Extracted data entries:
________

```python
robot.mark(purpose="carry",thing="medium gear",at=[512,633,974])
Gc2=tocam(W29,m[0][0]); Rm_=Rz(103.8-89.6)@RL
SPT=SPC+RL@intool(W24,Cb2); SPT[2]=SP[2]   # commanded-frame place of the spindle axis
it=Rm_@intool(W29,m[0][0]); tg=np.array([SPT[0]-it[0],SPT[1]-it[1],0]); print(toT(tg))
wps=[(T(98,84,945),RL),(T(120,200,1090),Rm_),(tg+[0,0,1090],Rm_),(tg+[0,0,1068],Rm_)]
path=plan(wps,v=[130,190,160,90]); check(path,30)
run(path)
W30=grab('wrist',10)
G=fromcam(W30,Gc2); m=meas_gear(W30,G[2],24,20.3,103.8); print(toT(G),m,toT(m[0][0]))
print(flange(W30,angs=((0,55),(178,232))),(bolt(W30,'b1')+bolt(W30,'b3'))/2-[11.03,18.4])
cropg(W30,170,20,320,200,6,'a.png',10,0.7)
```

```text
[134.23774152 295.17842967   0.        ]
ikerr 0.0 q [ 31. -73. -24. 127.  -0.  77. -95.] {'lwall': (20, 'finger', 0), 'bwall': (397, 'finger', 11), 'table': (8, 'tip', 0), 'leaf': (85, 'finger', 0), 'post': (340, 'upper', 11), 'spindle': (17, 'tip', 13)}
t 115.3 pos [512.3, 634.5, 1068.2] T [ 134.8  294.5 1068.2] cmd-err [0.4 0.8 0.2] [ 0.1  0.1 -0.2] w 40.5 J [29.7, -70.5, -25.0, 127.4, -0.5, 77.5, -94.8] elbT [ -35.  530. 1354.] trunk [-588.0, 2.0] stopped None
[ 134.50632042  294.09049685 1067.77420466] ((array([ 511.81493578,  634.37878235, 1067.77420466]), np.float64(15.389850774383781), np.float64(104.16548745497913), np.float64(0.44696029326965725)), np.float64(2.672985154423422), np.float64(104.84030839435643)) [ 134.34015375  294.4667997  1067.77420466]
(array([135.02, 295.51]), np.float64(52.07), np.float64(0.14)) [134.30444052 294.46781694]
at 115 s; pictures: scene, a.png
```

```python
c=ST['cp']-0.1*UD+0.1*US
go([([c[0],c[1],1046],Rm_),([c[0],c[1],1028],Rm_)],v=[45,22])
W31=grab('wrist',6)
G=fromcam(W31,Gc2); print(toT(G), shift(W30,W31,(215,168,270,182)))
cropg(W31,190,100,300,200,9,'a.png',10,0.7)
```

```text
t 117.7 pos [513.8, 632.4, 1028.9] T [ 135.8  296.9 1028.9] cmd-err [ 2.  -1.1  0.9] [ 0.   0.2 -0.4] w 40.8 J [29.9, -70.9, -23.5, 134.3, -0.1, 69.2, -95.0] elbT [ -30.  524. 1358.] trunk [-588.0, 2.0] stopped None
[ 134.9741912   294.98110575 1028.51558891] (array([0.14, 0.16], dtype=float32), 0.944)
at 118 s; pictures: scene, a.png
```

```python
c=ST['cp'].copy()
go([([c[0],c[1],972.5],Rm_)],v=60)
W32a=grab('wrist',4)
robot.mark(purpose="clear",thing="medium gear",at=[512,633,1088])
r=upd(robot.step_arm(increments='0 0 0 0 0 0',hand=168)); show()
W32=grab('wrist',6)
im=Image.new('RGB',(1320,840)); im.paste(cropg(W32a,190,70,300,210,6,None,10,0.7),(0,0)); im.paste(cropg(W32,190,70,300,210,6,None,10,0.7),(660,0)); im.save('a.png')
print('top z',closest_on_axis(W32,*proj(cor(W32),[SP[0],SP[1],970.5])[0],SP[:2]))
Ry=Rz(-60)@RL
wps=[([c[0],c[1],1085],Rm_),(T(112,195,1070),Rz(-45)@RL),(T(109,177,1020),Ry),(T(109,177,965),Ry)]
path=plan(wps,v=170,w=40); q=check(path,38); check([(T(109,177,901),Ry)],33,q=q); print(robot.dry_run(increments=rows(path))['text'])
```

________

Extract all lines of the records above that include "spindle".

SPT=SPC+RL@intool(W24,Cb2); SPT[2]=SP[2]   # commanded-frame place of the spindle axis
ikerr 0.0 q [ 31. -73. -24. 127.  -0.  77. -95.] {'lwall': (20, 'finger', 0), 'bwall': (397, 'finger', 11), 'table': (8, 'tip', 0), 'leaf': (85, 'finger', 0), 'post': (340, 'upper', 11), 'spindle': (17, 'tip', 13)}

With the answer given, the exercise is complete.